Xpeng Inc. shares fell 3% in premarket trade Tuesday, after the Chinese electric vehicle company . Xpeng posted a loss of RMB778.1 million ($116.2 million) for the quarter to June 30, narrower than the loss of RMB1.619 bi… In order to get the full picture of XPeng’s progress as a business, you’ll need to look back further than the company’s August delivery numbers. After delving into the company’s second-quarter 2022 results, some of which fell short of analysts’ expectations, you’ll probably decide that it’s not a good time to buy Forex news.

What’s more, it will be able to charge fast enough to get more than 100 miles of range in about 5 minutes—as long as the charger can deliver the electricity quickly enough. Yu expects the SUV to be a strong seller for two or three quarters. Advanced self-driving features have become a key selling point for the plethora of Chinese electric car companies in what has become a fiercely competitive market. Xpeng’s rivals including Nio and Baidu’s EV company Jidu, are all developing such technology. The company’s management said that «higher marketing, promotional, and advertising expenses to support vehicle sales» were the culprits, as well as expenses related to the company’s sales network. If we take a look at the company’s deliveries on a sequential basis, the picture isn’t as rosy. Vehicle deliveries actually declined by 139 vehicles from the previous quarter.

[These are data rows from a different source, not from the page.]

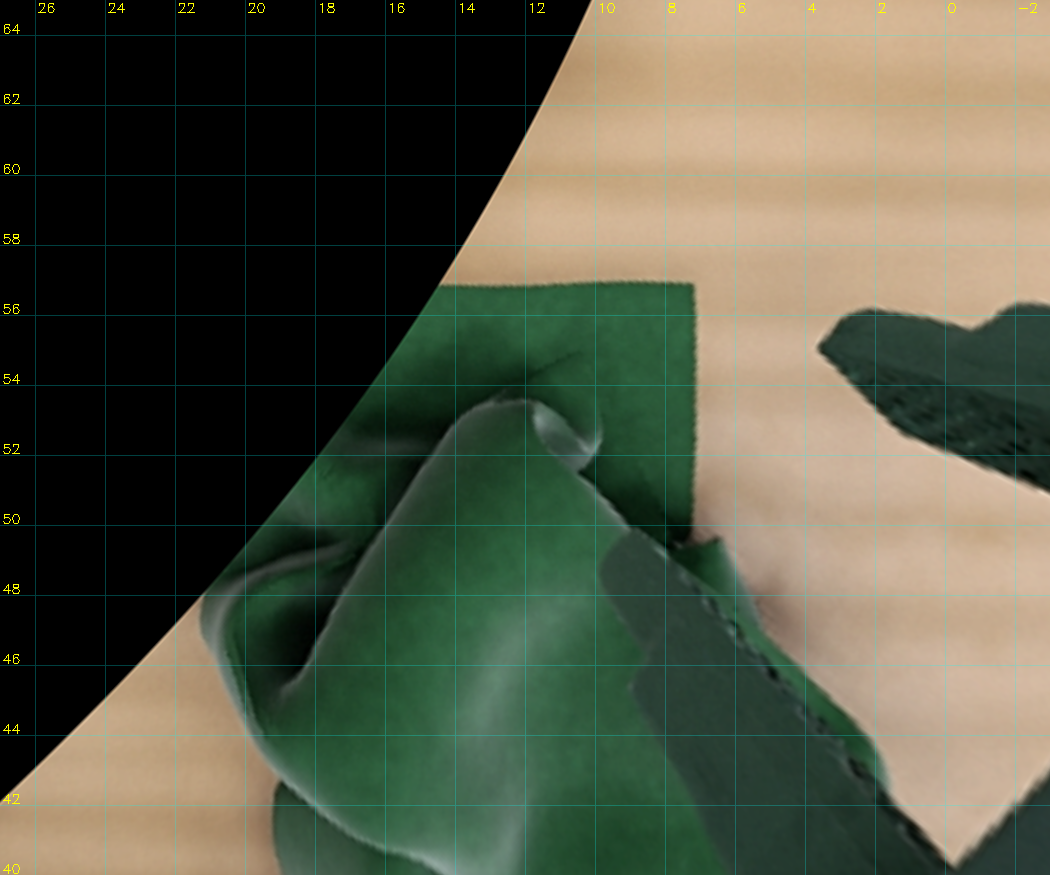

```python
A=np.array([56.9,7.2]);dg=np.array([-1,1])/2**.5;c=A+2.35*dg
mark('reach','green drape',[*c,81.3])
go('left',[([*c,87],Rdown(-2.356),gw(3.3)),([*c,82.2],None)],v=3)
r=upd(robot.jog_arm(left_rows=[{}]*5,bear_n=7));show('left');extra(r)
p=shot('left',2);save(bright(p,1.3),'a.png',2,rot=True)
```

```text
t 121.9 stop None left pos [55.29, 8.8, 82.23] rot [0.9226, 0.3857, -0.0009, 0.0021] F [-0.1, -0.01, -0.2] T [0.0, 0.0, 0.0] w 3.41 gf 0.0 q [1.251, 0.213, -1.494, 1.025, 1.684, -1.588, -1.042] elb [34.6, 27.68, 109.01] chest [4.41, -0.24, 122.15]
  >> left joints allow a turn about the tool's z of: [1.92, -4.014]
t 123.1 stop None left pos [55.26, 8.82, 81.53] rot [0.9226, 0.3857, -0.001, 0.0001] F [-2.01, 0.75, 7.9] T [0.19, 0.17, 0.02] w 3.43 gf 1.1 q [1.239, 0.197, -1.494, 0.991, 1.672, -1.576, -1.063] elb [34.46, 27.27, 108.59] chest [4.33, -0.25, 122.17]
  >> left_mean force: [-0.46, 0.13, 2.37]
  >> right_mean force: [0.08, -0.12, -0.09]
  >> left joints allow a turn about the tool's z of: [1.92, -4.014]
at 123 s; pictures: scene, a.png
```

Investors keen on adding XPEV may potentially see single digit stock prices by November in our opinion – allowing for a rather attractive but speculative entry point for long-term investing through the end of the decade. dotbig forex But which are the best Chinese stocks to buy or watch right now? China is the world’s most-populous nation and the second-largest economy, with a booming urban middle class and amazing entrepreneurial activity.

Along with those figures, XPeng disclosed that it had delivered a total of 90,085 smart EVs during 2022’s first eight months, indicating a 96% year-over-year increase. With that vehicle delivery growth rate, Xpeng stock XPeng and the company’s bullish investors definitely earned some bragging rights. After we examine XPeng’s recent monthly vehicle delivery report, you may be even more emboldened to buy the stock.

Unfortunately, XPeng’s forecast is actually underwhelming when we put it into context. During Q2 2022, XPeng generated the equivalent of $1.11 billion in revenue . XPeng stated that this number is “comparable to the level of the first quarter of 2022,” so there’s no major quarter-over-quarter growth to report here. Moreover, XPeng’s second-quarter revenue came in roughly in line with Wall Street’s expectations.